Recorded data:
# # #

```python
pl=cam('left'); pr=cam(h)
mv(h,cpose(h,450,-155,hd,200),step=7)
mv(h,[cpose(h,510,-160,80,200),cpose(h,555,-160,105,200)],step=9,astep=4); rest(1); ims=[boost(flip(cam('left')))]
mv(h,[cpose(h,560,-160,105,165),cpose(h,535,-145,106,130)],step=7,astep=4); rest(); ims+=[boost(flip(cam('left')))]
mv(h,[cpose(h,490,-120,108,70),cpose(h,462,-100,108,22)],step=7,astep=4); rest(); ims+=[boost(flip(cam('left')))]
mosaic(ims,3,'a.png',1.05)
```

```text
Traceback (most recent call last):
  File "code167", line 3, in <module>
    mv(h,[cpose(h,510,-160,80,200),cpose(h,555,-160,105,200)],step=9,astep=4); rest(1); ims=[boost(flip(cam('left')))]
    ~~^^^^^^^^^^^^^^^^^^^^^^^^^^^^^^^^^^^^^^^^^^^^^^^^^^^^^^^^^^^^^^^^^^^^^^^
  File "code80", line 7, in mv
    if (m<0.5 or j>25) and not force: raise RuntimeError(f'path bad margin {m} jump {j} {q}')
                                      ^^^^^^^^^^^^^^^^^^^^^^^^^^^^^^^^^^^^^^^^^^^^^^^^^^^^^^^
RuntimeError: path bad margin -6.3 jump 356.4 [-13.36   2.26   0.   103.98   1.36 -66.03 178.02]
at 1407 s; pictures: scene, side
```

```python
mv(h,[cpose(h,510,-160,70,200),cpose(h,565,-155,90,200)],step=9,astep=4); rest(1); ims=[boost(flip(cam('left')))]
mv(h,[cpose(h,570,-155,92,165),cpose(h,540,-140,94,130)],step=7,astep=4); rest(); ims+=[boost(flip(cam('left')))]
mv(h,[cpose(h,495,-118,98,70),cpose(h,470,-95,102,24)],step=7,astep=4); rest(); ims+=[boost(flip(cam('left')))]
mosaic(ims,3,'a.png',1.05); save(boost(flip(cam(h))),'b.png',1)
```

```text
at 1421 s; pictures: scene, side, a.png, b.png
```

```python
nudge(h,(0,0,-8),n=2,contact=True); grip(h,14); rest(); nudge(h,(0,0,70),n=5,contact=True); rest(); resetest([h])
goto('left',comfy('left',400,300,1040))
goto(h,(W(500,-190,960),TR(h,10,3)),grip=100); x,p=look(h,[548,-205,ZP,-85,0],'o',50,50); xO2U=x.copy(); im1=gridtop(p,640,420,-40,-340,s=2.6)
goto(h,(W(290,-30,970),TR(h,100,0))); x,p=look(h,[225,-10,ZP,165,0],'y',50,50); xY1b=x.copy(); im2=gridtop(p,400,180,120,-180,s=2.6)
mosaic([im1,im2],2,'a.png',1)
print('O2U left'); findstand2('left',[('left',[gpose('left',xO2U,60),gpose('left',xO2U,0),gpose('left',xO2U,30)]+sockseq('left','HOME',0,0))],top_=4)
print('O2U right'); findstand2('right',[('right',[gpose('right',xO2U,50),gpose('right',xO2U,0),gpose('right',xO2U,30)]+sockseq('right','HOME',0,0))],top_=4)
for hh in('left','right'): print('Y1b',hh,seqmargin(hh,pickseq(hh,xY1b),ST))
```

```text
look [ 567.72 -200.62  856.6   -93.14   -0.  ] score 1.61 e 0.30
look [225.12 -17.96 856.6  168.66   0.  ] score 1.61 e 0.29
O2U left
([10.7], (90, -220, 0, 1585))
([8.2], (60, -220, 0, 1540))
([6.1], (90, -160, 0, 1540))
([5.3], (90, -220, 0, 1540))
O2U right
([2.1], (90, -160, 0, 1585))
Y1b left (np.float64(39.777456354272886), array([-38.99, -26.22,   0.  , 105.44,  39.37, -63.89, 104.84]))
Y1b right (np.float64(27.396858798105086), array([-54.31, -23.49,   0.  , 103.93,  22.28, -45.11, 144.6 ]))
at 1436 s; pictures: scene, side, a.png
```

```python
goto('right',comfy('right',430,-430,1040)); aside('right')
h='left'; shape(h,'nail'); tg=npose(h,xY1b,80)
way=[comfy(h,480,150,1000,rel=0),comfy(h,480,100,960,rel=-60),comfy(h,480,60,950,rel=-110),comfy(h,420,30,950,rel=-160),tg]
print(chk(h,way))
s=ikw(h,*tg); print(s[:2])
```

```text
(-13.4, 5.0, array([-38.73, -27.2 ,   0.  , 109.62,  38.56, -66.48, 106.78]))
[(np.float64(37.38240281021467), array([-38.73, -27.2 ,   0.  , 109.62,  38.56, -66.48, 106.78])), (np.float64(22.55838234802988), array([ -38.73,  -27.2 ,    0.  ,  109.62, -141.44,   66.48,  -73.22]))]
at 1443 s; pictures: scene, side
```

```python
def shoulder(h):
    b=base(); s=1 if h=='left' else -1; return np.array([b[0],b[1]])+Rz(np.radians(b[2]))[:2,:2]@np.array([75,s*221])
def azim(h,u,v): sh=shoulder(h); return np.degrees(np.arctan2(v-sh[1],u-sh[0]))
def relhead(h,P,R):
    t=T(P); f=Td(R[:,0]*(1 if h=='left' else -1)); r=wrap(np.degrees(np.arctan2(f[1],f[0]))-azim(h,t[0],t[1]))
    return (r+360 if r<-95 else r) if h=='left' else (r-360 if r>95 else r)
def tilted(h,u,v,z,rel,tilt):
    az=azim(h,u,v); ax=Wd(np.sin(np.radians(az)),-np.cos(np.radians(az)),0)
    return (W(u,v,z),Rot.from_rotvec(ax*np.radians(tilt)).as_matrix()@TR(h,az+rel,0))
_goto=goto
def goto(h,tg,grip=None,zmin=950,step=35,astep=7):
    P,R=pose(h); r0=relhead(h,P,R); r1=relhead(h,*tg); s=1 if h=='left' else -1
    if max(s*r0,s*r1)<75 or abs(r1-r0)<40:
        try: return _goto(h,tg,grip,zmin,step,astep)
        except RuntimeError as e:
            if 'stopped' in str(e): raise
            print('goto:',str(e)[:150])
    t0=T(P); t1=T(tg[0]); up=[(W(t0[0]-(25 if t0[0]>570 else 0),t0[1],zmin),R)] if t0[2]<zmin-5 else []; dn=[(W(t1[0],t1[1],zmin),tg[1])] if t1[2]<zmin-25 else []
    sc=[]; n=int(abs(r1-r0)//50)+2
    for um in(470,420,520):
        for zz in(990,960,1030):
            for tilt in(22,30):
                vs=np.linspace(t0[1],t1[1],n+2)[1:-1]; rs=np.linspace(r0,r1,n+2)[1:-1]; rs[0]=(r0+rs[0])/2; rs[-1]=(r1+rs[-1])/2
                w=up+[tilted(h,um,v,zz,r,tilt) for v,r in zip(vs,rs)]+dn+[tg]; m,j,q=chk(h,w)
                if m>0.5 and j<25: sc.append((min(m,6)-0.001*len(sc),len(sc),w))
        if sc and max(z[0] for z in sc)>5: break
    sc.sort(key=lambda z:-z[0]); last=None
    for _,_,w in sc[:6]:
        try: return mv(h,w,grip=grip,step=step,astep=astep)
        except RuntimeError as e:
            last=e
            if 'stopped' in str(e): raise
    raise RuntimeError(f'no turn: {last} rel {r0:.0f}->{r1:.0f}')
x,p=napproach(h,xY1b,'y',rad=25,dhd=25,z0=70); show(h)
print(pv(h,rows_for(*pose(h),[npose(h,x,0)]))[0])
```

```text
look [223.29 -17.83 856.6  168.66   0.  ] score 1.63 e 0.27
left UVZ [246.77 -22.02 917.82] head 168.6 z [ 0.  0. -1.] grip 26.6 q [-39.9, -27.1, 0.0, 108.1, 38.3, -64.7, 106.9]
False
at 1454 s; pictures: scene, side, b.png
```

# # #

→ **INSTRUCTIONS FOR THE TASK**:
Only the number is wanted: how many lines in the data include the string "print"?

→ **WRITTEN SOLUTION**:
7